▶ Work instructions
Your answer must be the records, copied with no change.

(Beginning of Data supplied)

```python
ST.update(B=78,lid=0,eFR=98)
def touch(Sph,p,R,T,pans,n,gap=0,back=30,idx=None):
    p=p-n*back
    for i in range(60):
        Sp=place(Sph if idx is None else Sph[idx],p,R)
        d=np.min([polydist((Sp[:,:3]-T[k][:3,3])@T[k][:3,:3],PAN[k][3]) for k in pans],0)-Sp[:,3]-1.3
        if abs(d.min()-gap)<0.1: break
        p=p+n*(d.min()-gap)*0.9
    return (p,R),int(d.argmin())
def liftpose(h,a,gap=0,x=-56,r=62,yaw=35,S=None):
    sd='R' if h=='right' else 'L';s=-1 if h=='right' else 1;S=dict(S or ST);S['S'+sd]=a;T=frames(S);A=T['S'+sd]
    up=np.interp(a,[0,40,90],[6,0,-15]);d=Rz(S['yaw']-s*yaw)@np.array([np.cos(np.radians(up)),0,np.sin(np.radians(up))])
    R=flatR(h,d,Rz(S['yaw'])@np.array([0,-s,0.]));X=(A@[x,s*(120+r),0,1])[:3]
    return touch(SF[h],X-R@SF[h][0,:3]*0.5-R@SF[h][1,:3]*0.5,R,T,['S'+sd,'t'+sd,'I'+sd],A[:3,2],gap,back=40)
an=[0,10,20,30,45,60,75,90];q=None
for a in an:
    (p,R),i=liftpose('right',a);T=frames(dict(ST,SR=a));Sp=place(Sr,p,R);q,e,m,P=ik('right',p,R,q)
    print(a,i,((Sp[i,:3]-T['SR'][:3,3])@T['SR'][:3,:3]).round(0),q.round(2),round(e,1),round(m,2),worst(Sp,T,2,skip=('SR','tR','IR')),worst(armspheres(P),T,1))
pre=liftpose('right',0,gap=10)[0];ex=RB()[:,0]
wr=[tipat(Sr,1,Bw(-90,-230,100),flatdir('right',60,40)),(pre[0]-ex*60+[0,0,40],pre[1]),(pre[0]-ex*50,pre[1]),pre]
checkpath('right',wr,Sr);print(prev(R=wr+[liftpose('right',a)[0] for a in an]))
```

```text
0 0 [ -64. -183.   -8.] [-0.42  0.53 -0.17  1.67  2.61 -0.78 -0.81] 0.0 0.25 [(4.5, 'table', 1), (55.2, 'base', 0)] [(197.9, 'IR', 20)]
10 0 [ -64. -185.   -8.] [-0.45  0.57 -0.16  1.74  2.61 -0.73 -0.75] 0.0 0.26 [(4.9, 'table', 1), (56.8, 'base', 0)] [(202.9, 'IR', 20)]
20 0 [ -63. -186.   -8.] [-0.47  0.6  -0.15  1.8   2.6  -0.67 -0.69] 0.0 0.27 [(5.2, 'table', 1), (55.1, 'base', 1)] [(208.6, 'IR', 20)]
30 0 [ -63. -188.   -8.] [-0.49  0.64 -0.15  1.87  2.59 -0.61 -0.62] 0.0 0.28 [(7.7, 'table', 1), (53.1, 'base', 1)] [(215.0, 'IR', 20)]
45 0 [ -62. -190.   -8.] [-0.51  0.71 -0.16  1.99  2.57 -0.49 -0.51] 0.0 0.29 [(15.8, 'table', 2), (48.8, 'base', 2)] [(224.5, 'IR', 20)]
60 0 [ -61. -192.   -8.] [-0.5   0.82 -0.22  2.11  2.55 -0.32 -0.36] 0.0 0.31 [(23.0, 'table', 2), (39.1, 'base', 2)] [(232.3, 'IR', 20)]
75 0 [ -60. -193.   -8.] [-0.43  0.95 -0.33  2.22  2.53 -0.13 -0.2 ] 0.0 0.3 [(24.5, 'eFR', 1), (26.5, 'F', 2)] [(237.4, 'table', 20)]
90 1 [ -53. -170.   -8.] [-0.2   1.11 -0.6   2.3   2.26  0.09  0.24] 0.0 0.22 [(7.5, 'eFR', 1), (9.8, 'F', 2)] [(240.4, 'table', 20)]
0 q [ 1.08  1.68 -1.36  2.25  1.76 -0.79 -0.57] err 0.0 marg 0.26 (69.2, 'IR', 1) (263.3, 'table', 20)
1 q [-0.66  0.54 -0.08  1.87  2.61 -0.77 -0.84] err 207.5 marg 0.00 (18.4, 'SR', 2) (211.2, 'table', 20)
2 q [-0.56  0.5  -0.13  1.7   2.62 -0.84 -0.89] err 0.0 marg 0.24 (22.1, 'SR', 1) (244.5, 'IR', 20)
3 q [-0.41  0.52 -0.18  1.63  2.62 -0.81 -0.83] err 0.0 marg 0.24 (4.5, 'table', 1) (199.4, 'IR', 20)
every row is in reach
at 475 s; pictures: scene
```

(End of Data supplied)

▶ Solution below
```python
ST.update(B=78,lid=0,eFR=98)
def touch(Sph,p,R,T,pans,n,gap=0,back=30,idx=None):
    p=p-n*back
    for i in range(60):
        Sp=place(Sph if idx is None else Sph[idx],p,R)
        d=np.min([polydist((Sp[:,:3]-T[k][:3,3])@T[k][:3,:3],PAN[k][3]) for k in pans],0)-Sp[:,3]-1.3
        if abs(d.min()-gap)<0.1: break
        p=p+n*(d.min()-gap)*0.9
    return (p,R),int(d.argmin())
def liftpose(h,a,gap=0,x=-56,r=62,yaw=35,S=None):
    sd='R' if h=='right' else 'L';s=-1 if h=='right' else 1;S=dict(S or ST);S['S'+sd]=a;T=frames(S);A=T['S'+sd]
    up=np.interp(a,[0,40,90],[6,0,-15]);d=Rz(S['yaw']-s*yaw)@np.array([np.cos(np.radians(up)),0,np.sin(np.radians(up))])
    R=flatR(h,d,Rz(S['yaw'])@np.array([0,-s,0.]));X=(A@[x,s*(120+r),0,1])[:3]
    return touch(SF[h],X-R@SF[h][0,:3]*0.5-R@SF[h][1,:3]*0.5,R,T,['S'+sd,'t'+sd,'I'+sd],A[:3,2],gap,back=40)
an=[0,10,20,30,45,60,75,90];q=None
for a in an:
    (p,R),i=liftpose('right',a);T=frames(dict(ST,SR=a));Sp=place(Sr,p,R);q,e,m,P=ik('right',p,R,q)
    print(a,i,((Sp[i,:3]-T['SR'][:3,3])@T['SR'][:3,:3]).round(0),q.round(2),round(e,1),round(m,2),worst(Sp,T,2,skip=('SR','tR','IR')),worst(armspheres(P),T,1))
pre=liftpose('right',0,gap=10)[0];ex=RB()[:,0]
wr=[tipat(Sr,1,Bw(-90,-230,100),flatdir('right',60,40)),(pre[0]-ex*60+[0,0,40],pre[1]),(pre[0]-ex*50,pre[1]),pre]
checkpath('right',wr,Sr);print(prev(R=wr+[liftpose('right',a)[0] for a in an]))
```

```text
0 0 [ -64. -183.   -8.] [-0.42  0.53 -0.17  1.67  2.61 -0.78 -0.81] 0.0 0.25 [(4.5, 'table', 1), (55.2, 'base', 0)] [(197.9, 'IR', 20)]
10 0 [ -64. -185.   -8.] [-0.45  0.57 -0.16  1.74  2.61 -0.73 -0.75] 0.0 0.26 [(4.9, 'table', 1), (56.8, 'base', 0)] [(202.9, 'IR', 20)]
20 0 [ -63. -186.   -8.] [-0.47  0.6  -0.15  1.8   2.6  -0.67 -0.69] 0.0 0.27 [(5.2, 'table', 1), (55.1, 'base', 1)] [(208.6, 'IR', 20)]
30 0 [ -63. -188.   -8.] [-0.49  0.64 -0.15  1.87  2.59 -0.61 -0.62] 0.0 0.28 [(7.7, 'table', 1), (53.1, 'base', 1)] [(215.0, 'IR', 20)]
45 0 [ -62. -190.   -8.] [-0.51  0.71 -0.16  1.99  2.57 -0.49 -0.51] 0.0 0.29 [(15.8, 'table', 2), (48.8, 'base', 2)] [(224.5, 'IR', 20)]
60 0 [ -61. -192.   -8.] [-0.5   0.82 -0.22  2.11  2.55 -0.32 -0.36] 0.0 0.31 [(23.0, 'table', 2), (39.1, 'base', 2)] [(232.3, 'IR', 20)]
75 0 [ -60. -193.   -8.] [-0.43  0.95 -0.33  2.22  2.53 -0.13 -0.2 ] 0.0 0.3 [(24.5, 'eFR', 1), (26.5, 'F', 2)] [(237.4, 'table', 20)]
90 1 [ -53. -170.   -8.] [-0.2   1.11 -0.6   2.3   2.26  0.09  0.24] 0.0 0.22 [(7.5, 'eFR', 1), (9.8, 'F', 2)] [(240.4, 'table', 20)]
0 q [ 1.08  1.68 -1.36  2.25  1.76 -0.79 -0.57] err 0.0 marg 0.26 (69.2, 'IR', 1) (263.3, 'table', 20)
1 q [-0.66  0.54 -0.08  1.87  2.61 -0.77 -0.84] err 207.5 marg 0.00 (18.4, 'SR', 2) (211.2, 'table', 20)
2 q [-0.56  0.5  -0.13  1.7   2.62 -0.84 -0.89] err 0.0 marg 0.24 (22.1, 'SR', 1) (244.5, 'IR', 20)
3 q [-0.41  0.52 -0.18  1.63  2.62 -0.81 -0.83] err 0.0 marg 0.24 (4.5, 'table', 1) (199.4, 'IR', 20)
every row is in reach
at 475 s; pictures: scene
```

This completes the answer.